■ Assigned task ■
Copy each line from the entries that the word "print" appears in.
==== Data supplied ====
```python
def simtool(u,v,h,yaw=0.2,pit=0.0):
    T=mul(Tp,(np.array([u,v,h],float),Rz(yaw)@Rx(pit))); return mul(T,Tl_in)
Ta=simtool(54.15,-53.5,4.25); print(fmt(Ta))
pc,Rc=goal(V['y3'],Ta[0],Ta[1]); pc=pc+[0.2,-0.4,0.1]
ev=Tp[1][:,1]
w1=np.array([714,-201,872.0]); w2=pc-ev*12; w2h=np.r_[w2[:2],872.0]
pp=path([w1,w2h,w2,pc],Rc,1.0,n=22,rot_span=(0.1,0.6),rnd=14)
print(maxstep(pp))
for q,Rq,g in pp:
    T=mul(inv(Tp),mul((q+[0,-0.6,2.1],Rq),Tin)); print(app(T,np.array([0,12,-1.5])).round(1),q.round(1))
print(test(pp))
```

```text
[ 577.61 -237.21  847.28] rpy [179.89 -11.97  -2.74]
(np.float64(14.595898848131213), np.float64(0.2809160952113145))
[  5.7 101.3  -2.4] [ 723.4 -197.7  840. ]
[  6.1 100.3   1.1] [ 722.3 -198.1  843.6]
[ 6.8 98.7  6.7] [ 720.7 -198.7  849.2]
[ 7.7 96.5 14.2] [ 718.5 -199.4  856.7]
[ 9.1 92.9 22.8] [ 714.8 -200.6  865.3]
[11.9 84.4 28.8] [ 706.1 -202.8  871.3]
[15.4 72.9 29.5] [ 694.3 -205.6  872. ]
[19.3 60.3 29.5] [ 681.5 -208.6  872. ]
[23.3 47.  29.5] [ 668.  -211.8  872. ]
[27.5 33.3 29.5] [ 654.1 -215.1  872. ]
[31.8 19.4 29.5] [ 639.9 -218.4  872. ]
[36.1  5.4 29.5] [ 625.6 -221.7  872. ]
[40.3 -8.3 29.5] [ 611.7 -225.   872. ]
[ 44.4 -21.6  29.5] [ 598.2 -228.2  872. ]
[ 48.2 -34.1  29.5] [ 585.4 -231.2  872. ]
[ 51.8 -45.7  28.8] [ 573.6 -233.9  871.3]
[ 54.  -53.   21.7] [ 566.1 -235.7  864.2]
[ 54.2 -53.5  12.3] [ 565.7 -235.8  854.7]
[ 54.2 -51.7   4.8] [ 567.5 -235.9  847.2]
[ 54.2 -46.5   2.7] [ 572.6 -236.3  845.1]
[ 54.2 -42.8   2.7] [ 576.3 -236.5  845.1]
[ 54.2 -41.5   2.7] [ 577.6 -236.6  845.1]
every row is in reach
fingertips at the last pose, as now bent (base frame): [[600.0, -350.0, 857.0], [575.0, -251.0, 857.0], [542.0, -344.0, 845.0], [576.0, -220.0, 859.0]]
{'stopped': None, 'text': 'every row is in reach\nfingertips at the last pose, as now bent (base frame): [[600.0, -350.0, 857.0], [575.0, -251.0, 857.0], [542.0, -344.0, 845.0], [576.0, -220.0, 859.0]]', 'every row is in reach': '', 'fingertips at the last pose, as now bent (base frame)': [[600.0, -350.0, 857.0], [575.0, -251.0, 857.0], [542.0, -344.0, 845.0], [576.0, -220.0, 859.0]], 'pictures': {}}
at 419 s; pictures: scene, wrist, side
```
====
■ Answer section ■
Ta=simtool(54.15,-53.5,4.25); print(fmt(Ta))
print(maxstep(pp))
    T=mul(inv(Tp),mul((q+[0,-0.6,2.1],Rq),Tin)); print(app(T,np.array([0,12,-1.5])).round(1),q.round(1))
print(test(pp))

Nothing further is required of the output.